Comment 4: Disentangling EC and nutrient signals (Line 567-574 & Figure 8).
While the manuscript appropriately attributes low plateau-lake nutrient variability to recovered conditions, the combined calibration dataset explicitly includes a high-nutrient gradient via the 2006 coastal lakes. The variance partitioning (Fig. 8) shows major shared variance between EC and nutrients (TON, Phosphate), yet the partial CCA (Table 5) indicates negligible unique nutrient effects. This raises a critical, unresolved question: does the dominant EC signal ecologically overwhelm nutrient influences in this system, or does it statistically mask a co-varying nutrient effect, particularly in coastal lakes where both marine ions and organic nutrients are elevated?

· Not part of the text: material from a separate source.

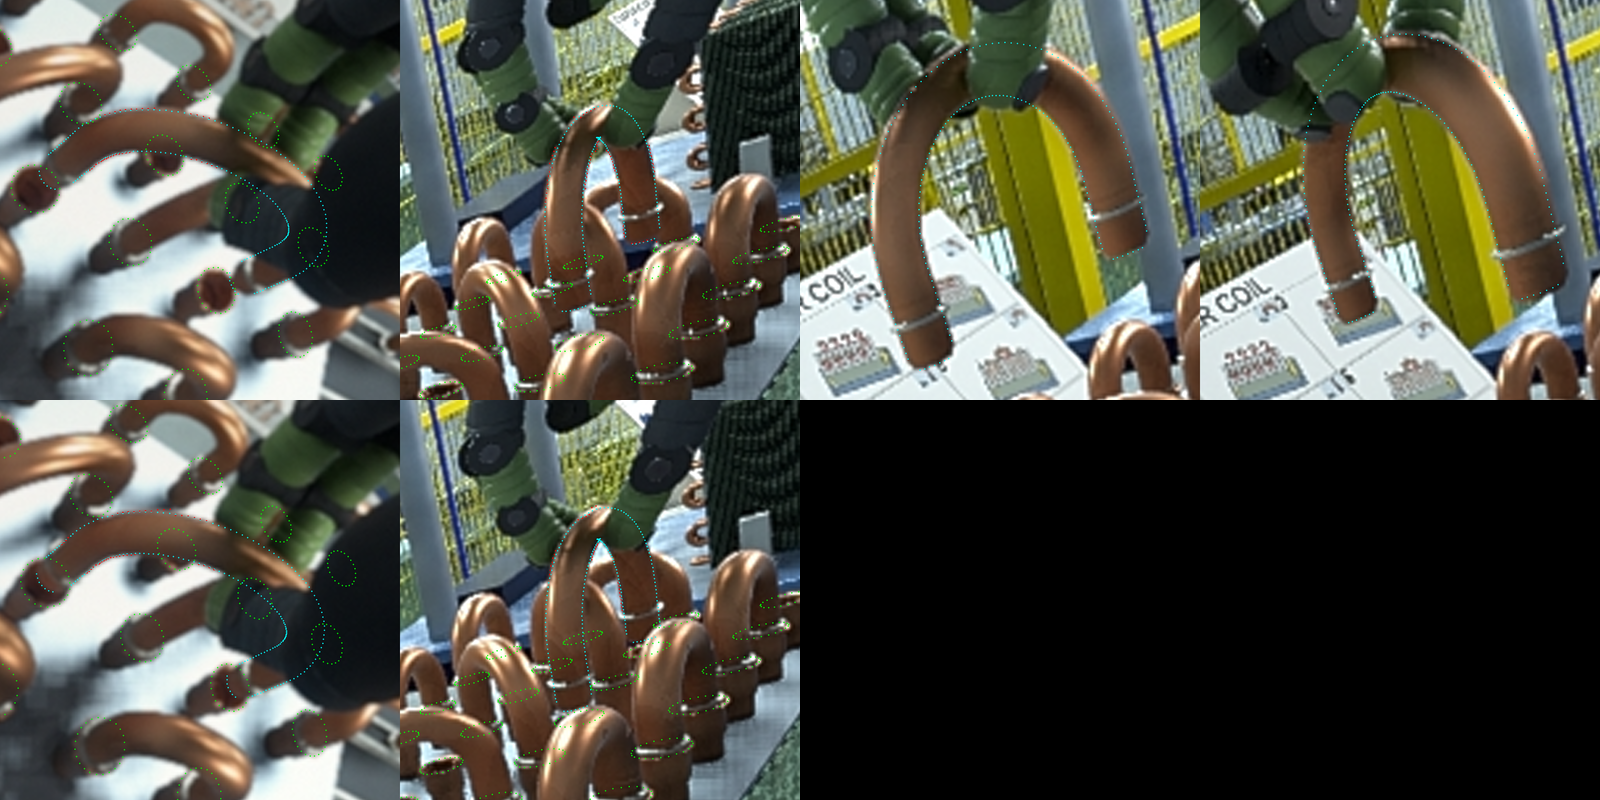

Please expand this discussion to explicitly interpret Fig. 8, clarifying whether the weak unique nutrient signal is an ecological reality of the recovered state or a statistical artefact of collinearity, thereby justifying the exclusive focus on EC for paleoclimatic inference.
Comment 5: From suggestion to synthesis for multiproxy research (Line 625–632)

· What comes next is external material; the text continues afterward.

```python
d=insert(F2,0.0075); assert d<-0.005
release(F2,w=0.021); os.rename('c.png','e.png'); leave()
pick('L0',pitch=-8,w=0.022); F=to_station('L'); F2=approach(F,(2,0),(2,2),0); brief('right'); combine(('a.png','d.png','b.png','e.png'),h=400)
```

The conclusion on multi-proxy applications is currently vague. Please expand this into a concise synthesis paragraph proposing a specific framework. For example, explain how δ²H/δ¹⁸O could constrain evaporative effects on EC, or how mercury isotopes could independently validate wind-driven aerosol deposition. Outline one or two testable hypotheses that future multi-proxy studies on Macquarie Island could address to resolve the interplay between SHW strength, precipitation, and evaporation.

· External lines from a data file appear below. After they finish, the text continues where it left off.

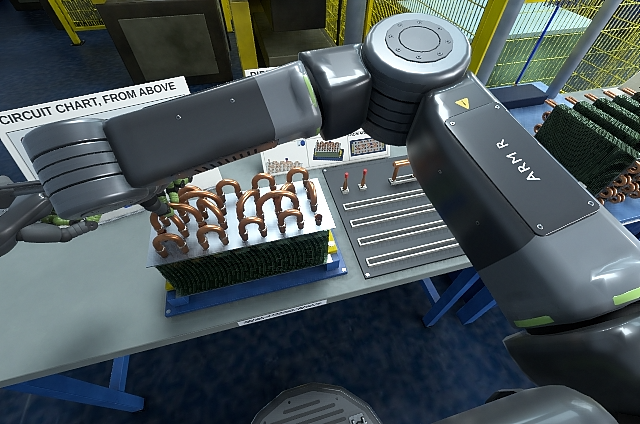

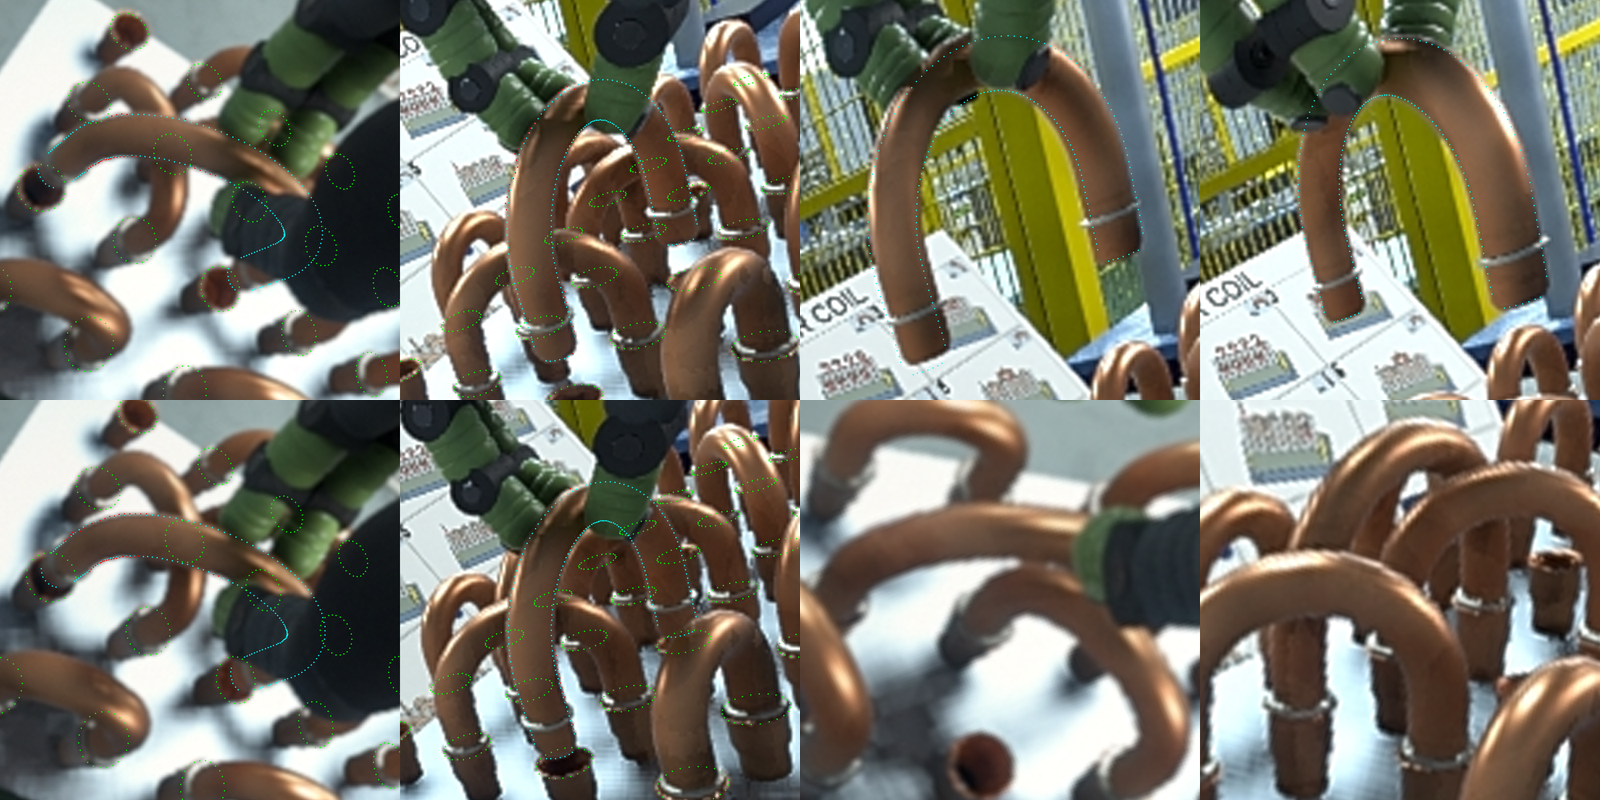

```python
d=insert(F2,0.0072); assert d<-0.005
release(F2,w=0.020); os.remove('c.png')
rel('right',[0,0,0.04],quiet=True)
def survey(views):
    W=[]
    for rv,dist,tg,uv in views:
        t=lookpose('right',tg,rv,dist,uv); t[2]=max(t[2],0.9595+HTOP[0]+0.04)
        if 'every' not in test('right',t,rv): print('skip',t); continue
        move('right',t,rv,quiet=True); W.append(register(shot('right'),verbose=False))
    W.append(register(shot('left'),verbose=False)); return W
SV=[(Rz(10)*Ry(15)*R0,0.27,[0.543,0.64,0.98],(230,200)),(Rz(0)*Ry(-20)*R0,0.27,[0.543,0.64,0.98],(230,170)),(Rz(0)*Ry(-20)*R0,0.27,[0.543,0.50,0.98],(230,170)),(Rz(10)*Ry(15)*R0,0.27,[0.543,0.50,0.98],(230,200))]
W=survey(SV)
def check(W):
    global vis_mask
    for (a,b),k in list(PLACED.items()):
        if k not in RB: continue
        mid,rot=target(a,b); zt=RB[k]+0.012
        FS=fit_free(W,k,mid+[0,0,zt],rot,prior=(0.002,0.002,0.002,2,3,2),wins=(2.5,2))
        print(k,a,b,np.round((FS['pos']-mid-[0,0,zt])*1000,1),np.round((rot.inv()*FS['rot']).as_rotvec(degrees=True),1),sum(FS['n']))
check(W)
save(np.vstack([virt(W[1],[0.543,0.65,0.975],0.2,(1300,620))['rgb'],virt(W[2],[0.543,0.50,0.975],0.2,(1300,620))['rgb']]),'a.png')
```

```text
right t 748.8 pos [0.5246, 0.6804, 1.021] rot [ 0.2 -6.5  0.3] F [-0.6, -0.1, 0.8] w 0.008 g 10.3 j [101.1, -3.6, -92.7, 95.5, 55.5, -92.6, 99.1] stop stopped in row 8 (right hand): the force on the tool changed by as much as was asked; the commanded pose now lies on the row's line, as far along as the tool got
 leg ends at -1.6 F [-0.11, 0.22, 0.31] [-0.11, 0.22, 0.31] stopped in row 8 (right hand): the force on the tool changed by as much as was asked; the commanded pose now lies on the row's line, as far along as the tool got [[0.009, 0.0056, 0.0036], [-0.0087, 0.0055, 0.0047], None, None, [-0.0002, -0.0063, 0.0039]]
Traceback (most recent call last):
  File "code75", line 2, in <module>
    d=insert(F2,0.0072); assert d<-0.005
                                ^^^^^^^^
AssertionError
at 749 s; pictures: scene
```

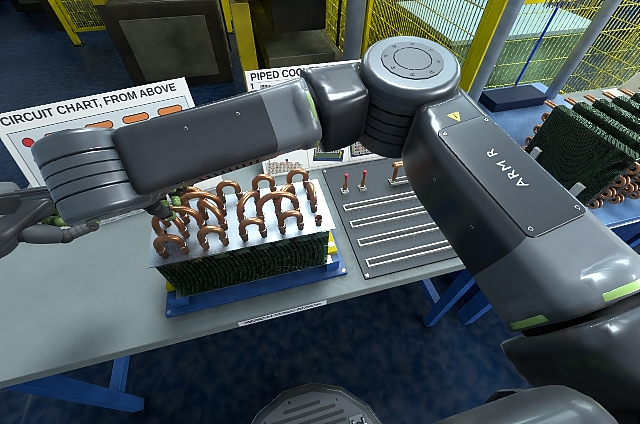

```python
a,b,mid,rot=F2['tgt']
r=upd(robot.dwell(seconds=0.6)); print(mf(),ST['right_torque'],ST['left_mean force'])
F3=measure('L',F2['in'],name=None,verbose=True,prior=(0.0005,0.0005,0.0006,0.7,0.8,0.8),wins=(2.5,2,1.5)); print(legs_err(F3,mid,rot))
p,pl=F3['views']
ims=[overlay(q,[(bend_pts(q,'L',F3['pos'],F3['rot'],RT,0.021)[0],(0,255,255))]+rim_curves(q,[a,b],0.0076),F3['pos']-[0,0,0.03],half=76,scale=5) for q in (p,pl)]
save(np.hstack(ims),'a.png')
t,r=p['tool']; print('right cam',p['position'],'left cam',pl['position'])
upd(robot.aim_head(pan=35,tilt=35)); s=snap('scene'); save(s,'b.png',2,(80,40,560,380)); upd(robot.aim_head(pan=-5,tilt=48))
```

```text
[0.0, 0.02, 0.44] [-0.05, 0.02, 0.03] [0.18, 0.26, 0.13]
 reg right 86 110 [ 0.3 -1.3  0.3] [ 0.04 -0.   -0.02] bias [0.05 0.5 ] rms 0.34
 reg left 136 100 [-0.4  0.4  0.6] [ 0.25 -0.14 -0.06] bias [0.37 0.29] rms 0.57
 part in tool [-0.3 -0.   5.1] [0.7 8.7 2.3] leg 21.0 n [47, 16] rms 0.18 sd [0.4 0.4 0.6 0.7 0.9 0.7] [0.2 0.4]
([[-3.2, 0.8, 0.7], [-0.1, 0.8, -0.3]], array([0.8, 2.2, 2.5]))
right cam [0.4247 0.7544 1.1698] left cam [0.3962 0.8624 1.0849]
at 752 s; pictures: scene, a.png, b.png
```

Comment 6: Some important environmental variables are missing, for example, the effect of water depth on diatom assemblages (Farqan Muhammad et al., 2025, Quaternary International).
Comment 7: Lines 340-341: How many diatom taxa are classified as ‘unknown’?
Comment 8: In the Discussion section, figure numbers should be inserted where appropriate.
Comment 9: In the Introduction and Discussion sections, more studies on diatom–EC transfer functions and the indicative significance of diatoms for salinity should be discussed, for example, Farqan Muhammad et al. (2025, Ecological Indicators).
Minor issue:
Line 21: “Sea-spray inputs” – Specify whether this refers to dry deposition, wet deposition, or both, as this affects the wind-salinity relationship.
Line 63: “from the late 1900s to early 2000's” change to “late 1900s to early 2000s” (no apostrophe).
Line 70: “were conducted during a period of disturbance related to introduced invasive vertebrates rather than when the island was in a natural state” → awkward; rephrase to “were conducted during a period of vertebrate-induced disturbance rather than under near-natural conditions”.
Lines 79–82: Mention whether lake type (SSA, catchment, rainfall) was validated with independent data or is based solely on the Meredith et al. (2022) classification.
Line 121: “drier windier summers” add comma “drier, windier summers”.
Line 126: Figure 1 caption “modern core SHW belt (50–55S°)” correct to 50–55°S.
Lines 203–207: Justify the use of both parametric and non-parametric statistical tests in the same dataset. Consider providing a table of test results for clarity.
Lines 347–355: Mention whether any taxa (Species distributions) are exclusive to coastal vs. plateau lakes, and the implications for salinity inferences.
Lines 437–440: Figure 11 – Label panels (a–d) clearly in the caption and refer to them in the text when discussing model performance.
General – units and formatting: EC is sometimes µS cm⁻¹, sometimes not specified. Standardize to µS cm⁻¹ everywhere. Also check consistency of δ¹⁸O / δ²H notation (superscript vs plain text).
Line 345: In the taxon name Psammothidium confusum var. atomoides, ‘var.’ should be in regular font rather than italics.